Some problems with credit card performance are linked to the high cost of housing, according to a recent Clever Real Estate survey in which 54% of homeowners said they wouldn't be able to pay for a $3,000 repair without incurring that type of debt.

While savings is still what the largest group of homeowners in the survey (36%) said they'd use to pay for renovation and maintenance, they've been leaning heavily on their cards, with 25% saying they'd turn to credit to settle bills of that type.

"Homeownership costs are certainly playing a role in the rise of credit card debt. Unlike most goods and services impacted by inflation, many homeownership costs appear suddenly, making them harder to budget for than things like gas or groceries," said Matt Brannon, a data writer at Clever Real Estate. "With so many Americans living paycheck to paycheck, it's easy to see how one big bill can land someone in serious financial jeopardy."

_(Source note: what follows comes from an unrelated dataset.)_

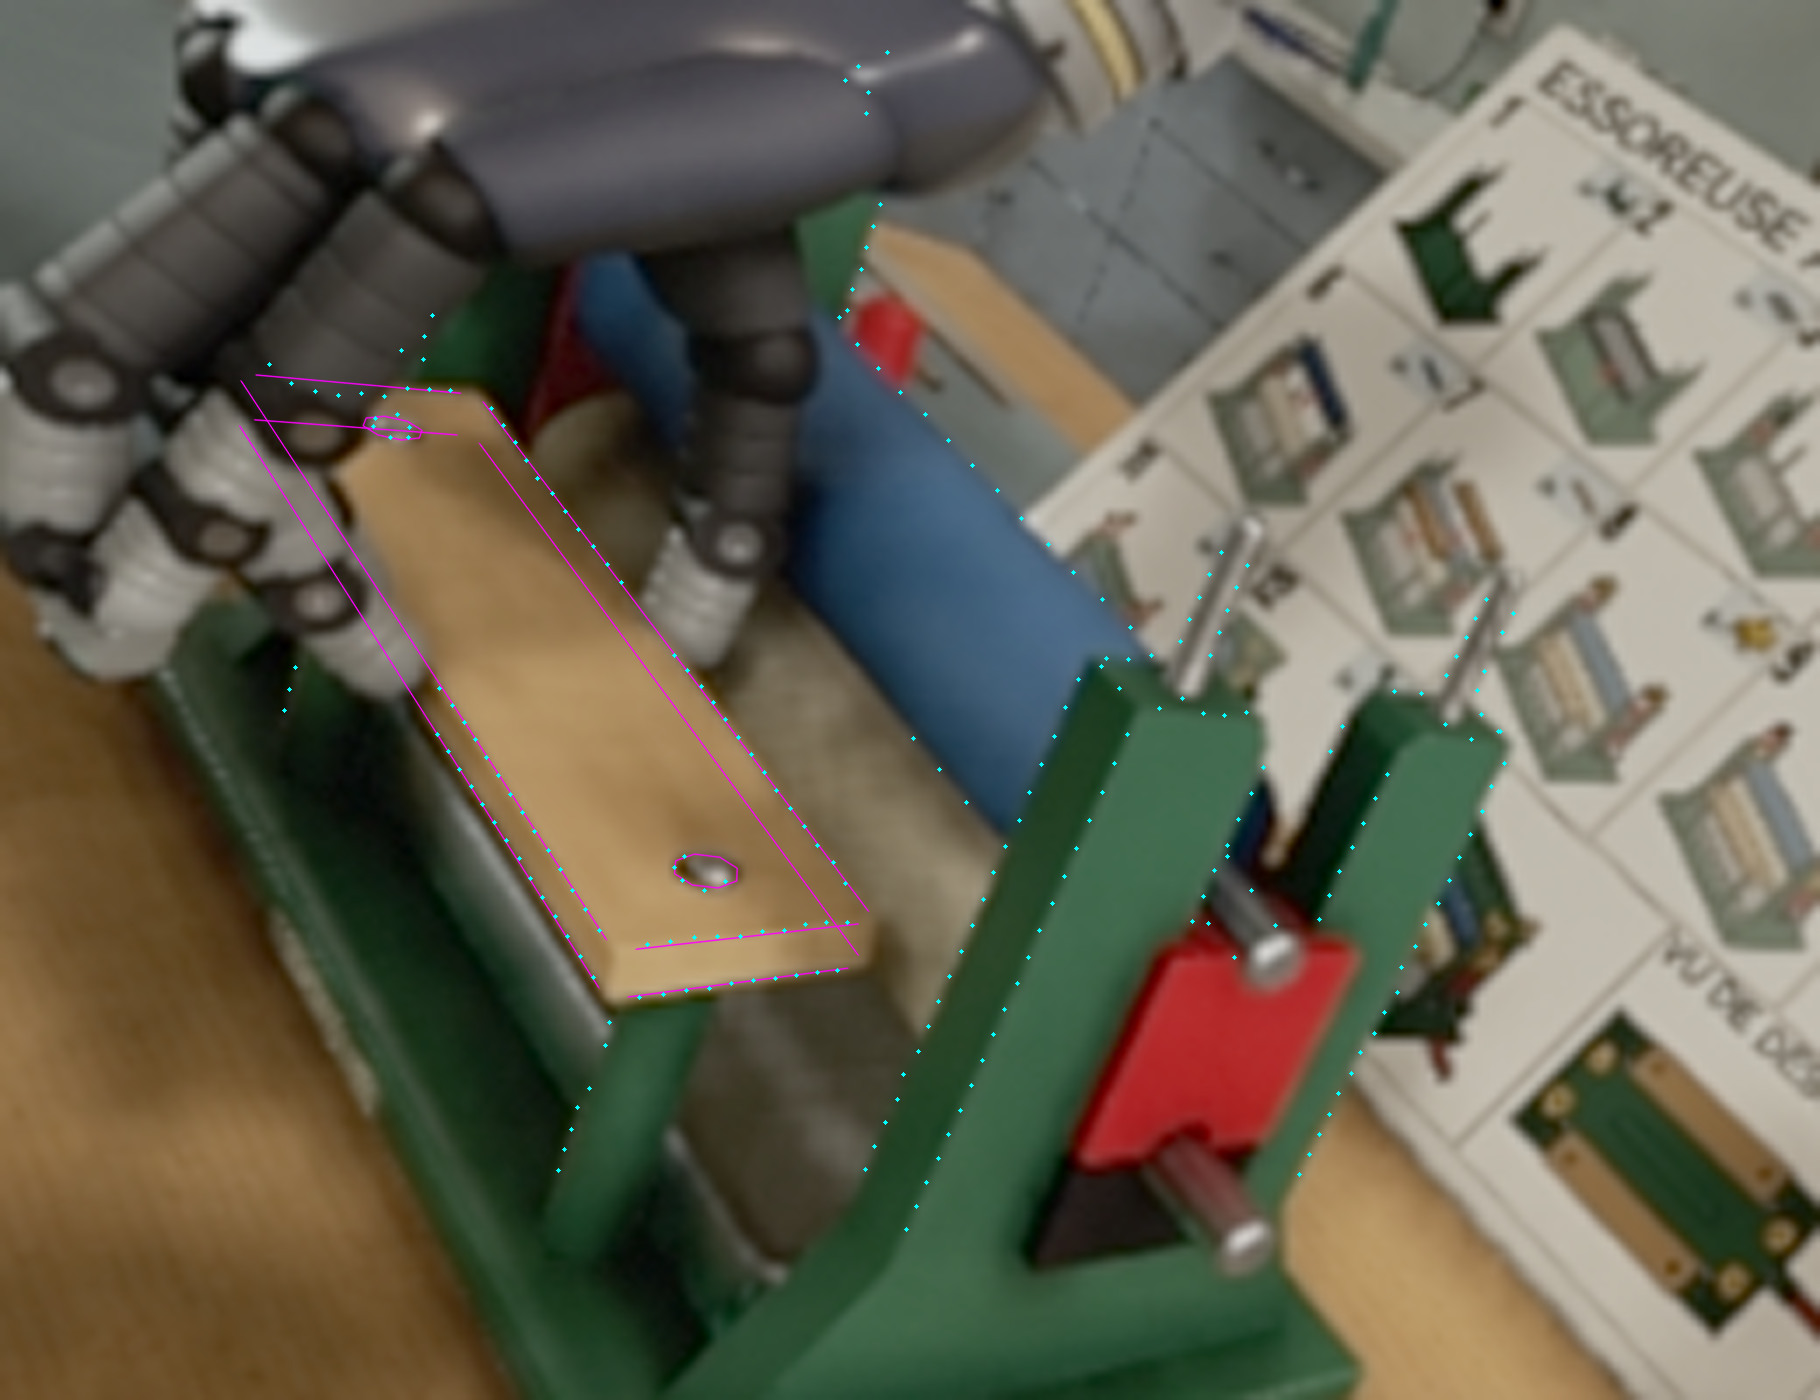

Outside of an exception like the 2000s' housing-driven economic crash, distress tends to hit other types of borrowing first.

"Mortgage is often the first bill that consumers pay, even amidst a particularly challenging economic climate, and the fact that many homeowners hold significant equity in their homes at this time makes that unlikely to change," Michele Raneri, vice president of U.S. research and consulting at TransUnion said.

However, the company does expect that home loan payments won't be quite as strong over time.

"Our 2023 Consumer Credit Forecast projected there to be an uptick in 60-plus days-past-due mortgage delinquency rate for the year to come, however only a slight one, and nowhere near the levels of those seen during the Great Recession," Raneri said.